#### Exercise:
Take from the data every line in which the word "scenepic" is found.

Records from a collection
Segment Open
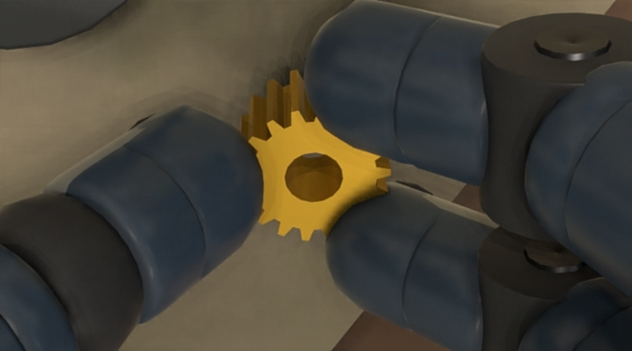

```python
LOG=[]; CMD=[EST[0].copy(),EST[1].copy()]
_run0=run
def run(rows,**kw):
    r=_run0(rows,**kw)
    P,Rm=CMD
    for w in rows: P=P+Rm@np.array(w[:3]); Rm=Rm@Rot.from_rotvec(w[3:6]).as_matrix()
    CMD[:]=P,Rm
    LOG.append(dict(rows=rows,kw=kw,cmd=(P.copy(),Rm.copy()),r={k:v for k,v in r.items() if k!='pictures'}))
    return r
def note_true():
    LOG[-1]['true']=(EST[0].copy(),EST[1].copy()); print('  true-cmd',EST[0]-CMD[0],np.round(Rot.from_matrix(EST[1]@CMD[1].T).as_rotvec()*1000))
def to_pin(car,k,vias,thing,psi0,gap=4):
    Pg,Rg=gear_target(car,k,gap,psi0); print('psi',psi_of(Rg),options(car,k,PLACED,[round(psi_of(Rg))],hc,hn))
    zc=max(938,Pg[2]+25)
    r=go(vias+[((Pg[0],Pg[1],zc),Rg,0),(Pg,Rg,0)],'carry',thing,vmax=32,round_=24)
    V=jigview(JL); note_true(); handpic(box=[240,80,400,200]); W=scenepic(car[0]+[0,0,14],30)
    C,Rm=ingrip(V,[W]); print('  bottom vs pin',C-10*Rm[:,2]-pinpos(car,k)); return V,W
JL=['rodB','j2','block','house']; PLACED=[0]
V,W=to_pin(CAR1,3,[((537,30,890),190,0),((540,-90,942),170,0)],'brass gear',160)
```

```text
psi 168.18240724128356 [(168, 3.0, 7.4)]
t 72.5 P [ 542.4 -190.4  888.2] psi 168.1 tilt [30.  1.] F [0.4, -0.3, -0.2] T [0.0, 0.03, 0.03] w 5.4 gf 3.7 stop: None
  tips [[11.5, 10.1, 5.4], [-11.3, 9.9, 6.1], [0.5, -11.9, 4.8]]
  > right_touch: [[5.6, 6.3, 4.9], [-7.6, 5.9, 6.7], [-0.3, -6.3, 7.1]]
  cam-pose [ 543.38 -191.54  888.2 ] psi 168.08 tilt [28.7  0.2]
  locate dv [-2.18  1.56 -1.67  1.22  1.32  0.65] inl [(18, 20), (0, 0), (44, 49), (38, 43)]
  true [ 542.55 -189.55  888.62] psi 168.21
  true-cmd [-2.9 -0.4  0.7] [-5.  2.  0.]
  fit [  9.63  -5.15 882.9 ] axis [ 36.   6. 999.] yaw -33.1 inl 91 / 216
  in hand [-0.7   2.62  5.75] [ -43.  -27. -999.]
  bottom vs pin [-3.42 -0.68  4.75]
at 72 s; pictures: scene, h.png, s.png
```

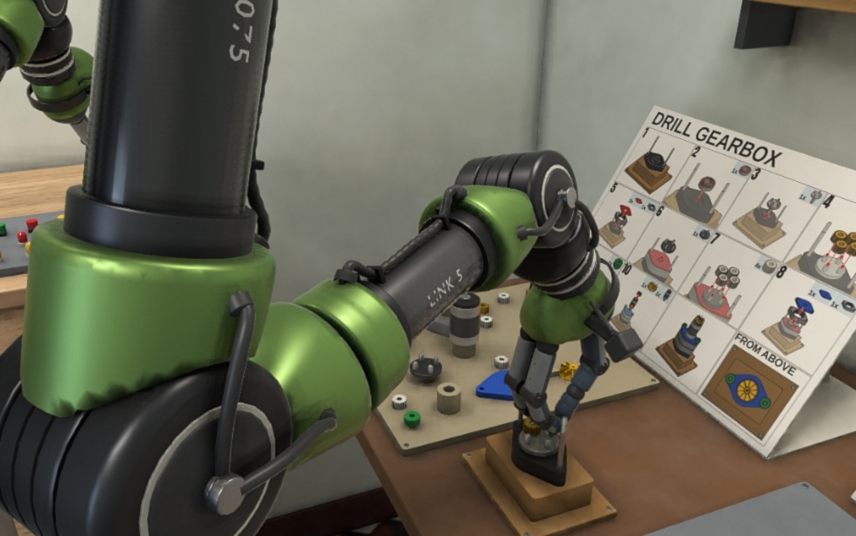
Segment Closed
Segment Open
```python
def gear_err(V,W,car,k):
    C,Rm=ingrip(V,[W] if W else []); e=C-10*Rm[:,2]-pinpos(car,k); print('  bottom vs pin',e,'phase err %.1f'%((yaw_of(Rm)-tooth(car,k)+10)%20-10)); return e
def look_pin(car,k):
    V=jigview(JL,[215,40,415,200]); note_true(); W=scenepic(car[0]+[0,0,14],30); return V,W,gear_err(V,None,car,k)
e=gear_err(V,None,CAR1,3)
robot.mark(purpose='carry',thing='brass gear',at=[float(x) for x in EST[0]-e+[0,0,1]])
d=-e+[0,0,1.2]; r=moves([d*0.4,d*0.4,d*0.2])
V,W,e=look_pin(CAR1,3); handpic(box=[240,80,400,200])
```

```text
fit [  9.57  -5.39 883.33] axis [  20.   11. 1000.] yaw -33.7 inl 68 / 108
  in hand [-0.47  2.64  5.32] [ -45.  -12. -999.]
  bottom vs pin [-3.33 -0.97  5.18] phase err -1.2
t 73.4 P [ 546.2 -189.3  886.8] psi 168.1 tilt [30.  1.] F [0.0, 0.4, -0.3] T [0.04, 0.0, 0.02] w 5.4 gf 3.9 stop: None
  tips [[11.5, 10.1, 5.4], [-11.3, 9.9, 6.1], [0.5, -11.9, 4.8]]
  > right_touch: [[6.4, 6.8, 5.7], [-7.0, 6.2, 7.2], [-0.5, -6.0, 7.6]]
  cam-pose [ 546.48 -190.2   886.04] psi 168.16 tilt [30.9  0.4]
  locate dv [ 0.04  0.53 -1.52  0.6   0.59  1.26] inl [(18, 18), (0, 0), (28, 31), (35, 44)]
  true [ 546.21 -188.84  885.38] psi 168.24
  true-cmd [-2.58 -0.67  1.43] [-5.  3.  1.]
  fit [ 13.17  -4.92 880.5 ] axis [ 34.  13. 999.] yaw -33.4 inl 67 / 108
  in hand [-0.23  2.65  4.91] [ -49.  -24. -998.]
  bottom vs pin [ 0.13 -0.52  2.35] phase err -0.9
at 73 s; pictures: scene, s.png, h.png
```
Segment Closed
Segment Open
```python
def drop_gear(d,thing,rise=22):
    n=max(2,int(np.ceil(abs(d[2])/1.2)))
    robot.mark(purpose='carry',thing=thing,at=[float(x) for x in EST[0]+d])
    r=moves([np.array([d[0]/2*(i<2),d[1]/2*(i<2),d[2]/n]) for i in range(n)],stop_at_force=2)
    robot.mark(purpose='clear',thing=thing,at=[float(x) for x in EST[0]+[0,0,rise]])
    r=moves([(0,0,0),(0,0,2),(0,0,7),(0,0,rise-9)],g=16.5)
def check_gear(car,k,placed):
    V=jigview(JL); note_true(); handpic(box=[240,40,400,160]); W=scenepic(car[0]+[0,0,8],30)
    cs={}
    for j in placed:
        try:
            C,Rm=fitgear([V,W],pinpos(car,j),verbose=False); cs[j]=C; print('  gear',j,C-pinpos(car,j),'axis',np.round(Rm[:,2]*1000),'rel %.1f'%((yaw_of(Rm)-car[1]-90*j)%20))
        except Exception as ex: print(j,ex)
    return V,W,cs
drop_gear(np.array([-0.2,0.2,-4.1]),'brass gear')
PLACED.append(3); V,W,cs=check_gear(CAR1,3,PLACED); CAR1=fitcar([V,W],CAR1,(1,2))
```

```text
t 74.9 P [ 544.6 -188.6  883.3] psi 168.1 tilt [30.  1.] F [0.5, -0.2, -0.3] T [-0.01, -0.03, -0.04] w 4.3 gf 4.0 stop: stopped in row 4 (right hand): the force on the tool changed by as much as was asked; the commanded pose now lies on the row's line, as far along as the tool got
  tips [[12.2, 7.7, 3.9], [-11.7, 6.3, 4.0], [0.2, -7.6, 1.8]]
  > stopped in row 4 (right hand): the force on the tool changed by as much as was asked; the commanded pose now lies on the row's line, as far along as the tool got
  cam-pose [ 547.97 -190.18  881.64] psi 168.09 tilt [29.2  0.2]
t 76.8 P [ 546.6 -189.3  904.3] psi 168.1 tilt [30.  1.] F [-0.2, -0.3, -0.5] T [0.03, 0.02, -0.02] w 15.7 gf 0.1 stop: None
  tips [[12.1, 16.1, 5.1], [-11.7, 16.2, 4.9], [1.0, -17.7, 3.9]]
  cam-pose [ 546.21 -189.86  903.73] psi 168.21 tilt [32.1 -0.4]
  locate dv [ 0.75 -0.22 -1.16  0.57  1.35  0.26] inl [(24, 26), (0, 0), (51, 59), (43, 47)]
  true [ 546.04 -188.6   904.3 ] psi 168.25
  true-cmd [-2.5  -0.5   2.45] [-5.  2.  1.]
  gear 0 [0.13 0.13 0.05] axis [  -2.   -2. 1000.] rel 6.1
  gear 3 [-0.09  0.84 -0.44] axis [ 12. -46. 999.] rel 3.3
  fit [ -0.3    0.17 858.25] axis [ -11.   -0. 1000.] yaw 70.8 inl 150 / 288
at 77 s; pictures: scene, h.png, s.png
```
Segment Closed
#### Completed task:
    V=jigview(JL); note_true(); handpic(box=[240,80,400,200]); W=scenepic(car[0]+[0,0,14],30)
    V=jigview(JL,[215,40,415,200]); note_true(); W=scenepic(car[0]+[0,0,14],30); return V,W,gear_err(V,None,car,k)
    V=jigview(JL); note_true(); handpic(box=[240,40,400,160]); W=scenepic(car[0]+[0,0,8],30)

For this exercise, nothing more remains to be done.